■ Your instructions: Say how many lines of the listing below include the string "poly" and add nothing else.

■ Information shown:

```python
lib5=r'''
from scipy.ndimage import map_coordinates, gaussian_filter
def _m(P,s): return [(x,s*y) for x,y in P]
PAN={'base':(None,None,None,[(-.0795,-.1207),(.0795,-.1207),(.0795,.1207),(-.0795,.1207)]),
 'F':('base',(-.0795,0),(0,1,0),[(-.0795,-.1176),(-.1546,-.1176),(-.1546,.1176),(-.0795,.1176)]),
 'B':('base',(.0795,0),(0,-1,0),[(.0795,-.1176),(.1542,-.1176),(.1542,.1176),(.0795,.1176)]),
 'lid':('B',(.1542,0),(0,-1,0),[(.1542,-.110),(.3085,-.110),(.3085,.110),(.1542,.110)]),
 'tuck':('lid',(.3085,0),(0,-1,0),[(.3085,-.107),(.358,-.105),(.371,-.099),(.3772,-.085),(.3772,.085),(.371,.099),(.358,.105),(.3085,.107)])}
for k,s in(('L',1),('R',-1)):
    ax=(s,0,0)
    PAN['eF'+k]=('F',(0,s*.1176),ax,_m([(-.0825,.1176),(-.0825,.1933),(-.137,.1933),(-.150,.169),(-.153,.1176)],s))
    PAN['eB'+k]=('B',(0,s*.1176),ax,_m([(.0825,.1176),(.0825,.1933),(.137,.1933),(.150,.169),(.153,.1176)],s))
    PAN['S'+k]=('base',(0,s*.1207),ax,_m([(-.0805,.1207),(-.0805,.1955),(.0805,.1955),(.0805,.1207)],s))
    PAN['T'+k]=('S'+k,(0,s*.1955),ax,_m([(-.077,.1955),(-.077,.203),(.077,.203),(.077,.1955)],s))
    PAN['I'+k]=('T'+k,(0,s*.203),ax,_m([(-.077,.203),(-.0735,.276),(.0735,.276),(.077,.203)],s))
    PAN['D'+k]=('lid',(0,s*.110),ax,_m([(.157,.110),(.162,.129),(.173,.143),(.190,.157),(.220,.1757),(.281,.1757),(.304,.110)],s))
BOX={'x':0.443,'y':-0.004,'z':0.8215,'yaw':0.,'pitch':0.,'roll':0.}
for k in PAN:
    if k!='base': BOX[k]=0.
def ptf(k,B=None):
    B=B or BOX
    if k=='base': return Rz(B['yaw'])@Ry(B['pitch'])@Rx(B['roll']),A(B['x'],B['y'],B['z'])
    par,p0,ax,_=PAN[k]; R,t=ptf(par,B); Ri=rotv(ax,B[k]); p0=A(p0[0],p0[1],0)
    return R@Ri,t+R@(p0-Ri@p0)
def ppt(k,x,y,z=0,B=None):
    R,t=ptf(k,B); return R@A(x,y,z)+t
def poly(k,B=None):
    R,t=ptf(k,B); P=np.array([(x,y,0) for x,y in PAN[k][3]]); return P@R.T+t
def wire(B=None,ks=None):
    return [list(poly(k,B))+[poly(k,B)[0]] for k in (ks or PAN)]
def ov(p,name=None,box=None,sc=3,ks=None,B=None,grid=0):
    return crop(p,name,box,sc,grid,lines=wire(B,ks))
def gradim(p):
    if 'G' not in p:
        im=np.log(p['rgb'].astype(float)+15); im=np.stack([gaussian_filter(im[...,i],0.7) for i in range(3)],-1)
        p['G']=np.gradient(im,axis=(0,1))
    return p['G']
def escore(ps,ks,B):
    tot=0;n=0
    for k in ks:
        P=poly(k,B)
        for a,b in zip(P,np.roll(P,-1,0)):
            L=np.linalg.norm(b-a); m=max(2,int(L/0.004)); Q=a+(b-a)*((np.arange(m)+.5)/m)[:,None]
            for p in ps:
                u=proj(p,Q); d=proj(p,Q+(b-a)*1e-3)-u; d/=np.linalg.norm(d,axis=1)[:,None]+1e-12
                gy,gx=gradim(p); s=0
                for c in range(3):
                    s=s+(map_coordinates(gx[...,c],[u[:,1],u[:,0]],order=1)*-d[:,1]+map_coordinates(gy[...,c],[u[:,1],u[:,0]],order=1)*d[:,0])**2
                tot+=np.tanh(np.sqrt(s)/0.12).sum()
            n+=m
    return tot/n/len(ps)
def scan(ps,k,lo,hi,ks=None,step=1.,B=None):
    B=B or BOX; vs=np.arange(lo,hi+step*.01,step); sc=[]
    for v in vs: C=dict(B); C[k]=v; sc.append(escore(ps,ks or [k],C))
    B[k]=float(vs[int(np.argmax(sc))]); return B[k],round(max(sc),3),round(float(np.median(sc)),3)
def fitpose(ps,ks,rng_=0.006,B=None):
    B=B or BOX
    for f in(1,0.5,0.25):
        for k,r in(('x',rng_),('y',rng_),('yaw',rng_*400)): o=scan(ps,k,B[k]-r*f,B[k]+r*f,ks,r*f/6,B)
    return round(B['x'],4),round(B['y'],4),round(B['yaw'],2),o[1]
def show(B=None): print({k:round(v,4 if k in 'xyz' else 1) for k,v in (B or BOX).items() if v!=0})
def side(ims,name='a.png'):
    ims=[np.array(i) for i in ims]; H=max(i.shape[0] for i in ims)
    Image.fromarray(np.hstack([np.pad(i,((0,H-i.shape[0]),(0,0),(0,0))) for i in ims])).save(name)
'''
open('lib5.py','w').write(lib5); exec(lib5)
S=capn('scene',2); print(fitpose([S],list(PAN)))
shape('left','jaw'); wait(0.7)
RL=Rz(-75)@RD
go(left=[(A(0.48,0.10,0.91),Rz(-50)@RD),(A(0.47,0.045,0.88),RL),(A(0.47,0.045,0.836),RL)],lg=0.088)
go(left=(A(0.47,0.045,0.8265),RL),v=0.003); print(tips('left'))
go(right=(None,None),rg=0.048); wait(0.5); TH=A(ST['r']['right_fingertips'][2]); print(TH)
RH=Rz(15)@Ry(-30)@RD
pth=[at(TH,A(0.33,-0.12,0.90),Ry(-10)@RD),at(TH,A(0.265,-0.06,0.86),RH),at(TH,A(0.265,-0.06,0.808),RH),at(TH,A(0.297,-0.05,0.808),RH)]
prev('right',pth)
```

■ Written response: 3